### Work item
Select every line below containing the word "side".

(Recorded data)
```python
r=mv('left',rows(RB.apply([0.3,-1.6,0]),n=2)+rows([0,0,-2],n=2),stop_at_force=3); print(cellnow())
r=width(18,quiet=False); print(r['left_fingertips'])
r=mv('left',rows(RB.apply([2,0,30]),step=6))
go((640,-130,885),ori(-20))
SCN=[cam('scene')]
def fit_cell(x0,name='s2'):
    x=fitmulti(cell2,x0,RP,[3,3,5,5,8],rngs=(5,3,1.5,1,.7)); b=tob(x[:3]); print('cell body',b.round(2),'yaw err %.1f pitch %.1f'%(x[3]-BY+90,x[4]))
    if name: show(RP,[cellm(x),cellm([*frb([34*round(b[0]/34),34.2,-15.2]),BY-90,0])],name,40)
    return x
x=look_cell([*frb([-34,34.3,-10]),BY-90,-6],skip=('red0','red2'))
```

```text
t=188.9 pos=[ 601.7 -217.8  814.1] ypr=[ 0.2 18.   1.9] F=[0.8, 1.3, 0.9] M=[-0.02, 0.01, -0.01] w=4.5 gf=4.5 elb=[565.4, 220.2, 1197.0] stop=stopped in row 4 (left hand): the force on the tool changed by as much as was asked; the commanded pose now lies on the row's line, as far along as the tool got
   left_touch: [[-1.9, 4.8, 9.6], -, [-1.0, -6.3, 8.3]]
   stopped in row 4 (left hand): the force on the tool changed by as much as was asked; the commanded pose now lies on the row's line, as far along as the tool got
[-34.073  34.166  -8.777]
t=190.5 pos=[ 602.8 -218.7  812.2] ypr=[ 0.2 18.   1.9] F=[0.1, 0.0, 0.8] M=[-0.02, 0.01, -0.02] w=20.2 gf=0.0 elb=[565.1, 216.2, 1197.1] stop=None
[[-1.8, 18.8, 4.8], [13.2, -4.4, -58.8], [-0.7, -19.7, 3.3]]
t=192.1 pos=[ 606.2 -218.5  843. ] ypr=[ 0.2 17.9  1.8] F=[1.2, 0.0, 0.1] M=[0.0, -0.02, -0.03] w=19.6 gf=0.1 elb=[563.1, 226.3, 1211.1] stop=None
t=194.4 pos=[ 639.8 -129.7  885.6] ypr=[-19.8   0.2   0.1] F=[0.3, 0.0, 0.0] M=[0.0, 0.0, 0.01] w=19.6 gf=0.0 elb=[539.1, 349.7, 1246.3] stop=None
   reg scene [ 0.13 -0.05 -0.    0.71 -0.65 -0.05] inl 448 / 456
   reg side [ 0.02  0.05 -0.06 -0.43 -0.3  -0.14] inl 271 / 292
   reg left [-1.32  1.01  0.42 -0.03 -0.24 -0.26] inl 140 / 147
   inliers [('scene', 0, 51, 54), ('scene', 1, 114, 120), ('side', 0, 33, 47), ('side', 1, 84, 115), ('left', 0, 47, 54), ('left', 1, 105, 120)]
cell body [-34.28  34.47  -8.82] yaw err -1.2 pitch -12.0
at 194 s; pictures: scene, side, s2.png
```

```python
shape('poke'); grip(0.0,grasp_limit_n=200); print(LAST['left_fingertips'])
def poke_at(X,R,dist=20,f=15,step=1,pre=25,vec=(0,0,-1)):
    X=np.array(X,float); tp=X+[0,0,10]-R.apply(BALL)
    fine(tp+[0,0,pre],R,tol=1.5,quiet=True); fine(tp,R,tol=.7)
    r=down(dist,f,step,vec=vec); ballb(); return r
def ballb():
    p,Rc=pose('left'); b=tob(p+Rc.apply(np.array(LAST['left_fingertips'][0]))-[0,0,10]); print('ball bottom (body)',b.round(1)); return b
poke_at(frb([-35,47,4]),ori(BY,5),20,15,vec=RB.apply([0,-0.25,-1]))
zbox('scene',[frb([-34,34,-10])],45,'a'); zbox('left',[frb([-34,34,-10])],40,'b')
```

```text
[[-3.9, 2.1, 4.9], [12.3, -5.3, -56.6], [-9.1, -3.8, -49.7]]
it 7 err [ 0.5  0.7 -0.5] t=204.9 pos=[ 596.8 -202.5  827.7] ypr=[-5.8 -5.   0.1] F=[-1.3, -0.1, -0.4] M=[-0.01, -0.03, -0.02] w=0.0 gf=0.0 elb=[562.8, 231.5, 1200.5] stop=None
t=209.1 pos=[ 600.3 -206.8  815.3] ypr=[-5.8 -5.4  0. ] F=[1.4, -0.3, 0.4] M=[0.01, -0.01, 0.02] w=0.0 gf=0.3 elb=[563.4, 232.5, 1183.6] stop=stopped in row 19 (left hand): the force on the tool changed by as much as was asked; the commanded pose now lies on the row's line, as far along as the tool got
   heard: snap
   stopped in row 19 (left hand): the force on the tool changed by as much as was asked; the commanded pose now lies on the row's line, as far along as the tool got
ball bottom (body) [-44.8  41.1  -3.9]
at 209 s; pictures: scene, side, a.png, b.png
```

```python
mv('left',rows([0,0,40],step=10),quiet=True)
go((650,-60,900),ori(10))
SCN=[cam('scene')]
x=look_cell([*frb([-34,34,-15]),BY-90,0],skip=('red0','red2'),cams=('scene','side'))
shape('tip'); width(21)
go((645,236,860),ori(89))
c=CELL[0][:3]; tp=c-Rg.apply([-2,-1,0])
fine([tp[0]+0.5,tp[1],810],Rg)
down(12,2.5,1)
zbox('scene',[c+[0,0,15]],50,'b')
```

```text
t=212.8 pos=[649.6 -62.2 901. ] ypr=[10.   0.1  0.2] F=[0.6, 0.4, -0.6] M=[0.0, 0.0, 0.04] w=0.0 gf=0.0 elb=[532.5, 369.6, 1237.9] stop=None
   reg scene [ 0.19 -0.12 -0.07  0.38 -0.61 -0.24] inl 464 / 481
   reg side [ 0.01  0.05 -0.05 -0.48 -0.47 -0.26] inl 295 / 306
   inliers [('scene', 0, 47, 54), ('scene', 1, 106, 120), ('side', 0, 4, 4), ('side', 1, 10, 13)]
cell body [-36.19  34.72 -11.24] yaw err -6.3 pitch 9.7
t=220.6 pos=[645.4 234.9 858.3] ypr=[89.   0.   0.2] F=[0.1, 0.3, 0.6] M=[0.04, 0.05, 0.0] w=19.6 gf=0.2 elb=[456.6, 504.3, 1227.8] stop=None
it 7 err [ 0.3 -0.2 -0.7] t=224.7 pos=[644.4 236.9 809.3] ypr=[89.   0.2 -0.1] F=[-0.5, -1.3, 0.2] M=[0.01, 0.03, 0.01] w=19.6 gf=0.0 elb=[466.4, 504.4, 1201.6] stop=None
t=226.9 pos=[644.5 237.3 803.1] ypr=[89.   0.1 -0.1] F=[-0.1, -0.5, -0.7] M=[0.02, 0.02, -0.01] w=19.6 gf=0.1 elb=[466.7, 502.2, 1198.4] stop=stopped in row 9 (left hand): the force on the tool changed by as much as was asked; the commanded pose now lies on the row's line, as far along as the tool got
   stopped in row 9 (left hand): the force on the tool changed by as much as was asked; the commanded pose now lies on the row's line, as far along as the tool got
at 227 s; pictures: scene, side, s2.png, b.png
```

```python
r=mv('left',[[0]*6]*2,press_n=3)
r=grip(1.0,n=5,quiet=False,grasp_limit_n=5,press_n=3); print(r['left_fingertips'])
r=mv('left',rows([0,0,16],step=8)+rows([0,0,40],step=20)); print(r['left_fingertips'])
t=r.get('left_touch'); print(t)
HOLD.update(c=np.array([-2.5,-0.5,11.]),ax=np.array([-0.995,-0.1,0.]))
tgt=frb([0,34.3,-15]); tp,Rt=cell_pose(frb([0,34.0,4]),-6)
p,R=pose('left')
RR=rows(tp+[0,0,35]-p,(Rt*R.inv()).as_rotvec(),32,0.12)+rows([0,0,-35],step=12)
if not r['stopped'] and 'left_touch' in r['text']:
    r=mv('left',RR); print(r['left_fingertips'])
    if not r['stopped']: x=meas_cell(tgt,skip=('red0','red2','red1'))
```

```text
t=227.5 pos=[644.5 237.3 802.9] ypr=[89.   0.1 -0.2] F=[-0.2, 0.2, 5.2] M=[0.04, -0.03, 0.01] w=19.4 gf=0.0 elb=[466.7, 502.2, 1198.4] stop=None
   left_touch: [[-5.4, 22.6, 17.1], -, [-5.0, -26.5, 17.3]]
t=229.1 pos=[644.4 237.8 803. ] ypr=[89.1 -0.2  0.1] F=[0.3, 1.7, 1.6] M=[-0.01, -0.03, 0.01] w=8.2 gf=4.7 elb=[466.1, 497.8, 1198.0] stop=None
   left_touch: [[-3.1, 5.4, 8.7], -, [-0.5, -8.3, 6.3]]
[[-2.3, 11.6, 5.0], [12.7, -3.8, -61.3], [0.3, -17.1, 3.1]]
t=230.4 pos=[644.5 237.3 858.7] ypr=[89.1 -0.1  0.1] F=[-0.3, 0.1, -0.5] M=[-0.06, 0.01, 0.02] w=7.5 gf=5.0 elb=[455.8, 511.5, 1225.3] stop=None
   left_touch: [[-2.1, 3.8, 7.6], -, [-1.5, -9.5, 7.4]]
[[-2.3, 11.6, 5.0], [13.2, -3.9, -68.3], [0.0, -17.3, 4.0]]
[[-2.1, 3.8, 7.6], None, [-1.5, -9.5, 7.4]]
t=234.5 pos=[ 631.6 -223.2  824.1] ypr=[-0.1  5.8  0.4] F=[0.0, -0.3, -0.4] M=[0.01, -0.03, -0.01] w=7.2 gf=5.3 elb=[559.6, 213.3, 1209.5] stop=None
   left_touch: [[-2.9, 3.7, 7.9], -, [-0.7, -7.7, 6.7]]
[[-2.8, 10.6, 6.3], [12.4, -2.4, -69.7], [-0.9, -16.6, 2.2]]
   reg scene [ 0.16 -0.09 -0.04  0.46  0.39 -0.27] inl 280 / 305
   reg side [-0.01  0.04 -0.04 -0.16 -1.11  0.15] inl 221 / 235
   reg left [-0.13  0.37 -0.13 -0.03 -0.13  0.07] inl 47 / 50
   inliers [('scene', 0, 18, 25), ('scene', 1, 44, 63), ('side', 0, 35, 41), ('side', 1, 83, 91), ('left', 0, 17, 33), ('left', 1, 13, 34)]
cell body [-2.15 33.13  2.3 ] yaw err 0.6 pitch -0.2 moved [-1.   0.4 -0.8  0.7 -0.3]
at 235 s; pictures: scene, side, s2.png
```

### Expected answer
   reg side [ 0.02  0.05 -0.06 -0.43 -0.3  -0.14] inl 271 / 292
   inliers [('scene', 0, 51, 54), ('scene', 1, 114, 120), ('side', 0, 33, 47), ('side', 1, 84, 115), ('left', 0, 47, 54), ('left', 1, 105, 120)]
at 194 s; pictures: scene, side, s2.png
at 209 s; pictures: scene, side, a.png, b.png
x=look_cell([*frb([-34,34,-15]),BY-90,0],skip=('red0','red2'),cams=('scene','side'))
   reg side [ 0.01  0.05 -0.05 -0.48 -0.47 -0.26] inl 295 / 306
   inliers [('scene', 0, 47, 54), ('scene', 1, 106, 120), ('side', 0, 4, 4), ('side', 1, 10, 13)]
at 227 s; pictures: scene, side, s2.png, b.png
   reg side [-0.01  0.04 -0.04 -0.16 -1.11  0.15] inl 221 / 235
   inliers [('scene', 0, 18, 25), ('scene', 1, 44, 63), ('side', 0, 35, 41), ('side', 1, 83, 91), ('left', 0, 17, 33), ('left', 1, 13, 34)]
at 235 s; pictures: scene, side, s2.png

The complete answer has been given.